Personalmente sono addolorata di questa querelle, perchè ritengo che un’educazione laica dovrebbe anche lasciare ai ragazzi la possibilità di crescere nei valori Cristiani, se lo vogliono. Togliere il Crocifisso dalla classe dove sono sicura che la maggioranza dei bambini hanno genitori Cattolici che hanno fatto battezzare i loro piccoli, che li presenteranno per la Prima Comunione o li hanno già presentati… significa privilegiare un pensiero che è magari isolato …

Se poi dovessi dire tutto ciò che penso… credo che ci siano persone che hanno paura di quello che il Crocifisso significa.

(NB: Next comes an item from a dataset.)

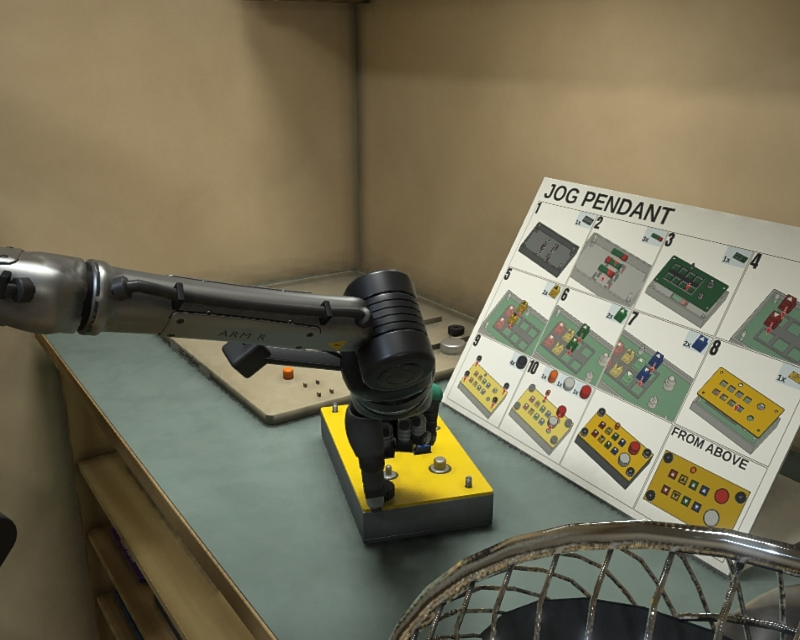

Hanno paura dell’Amore che salva le vite, hanno paura della generosità che dimentica l’IO con tutte le sue tirannie. Chi teme il Crocifisso, secondo me, teme l’Amore nelle sue forme più alte.

E c’è di più… temo che questo sia l’inizio di una nuova caccia alle streghe… perchè purtroppo la storia ci insegna che laddove manchi il Simbolo di un Credo subito c’è n’è un altro pronto a sostituirlo. E non vorrei vedere, al posto del Crocefisso, qualcosa di diverso… e di terribile.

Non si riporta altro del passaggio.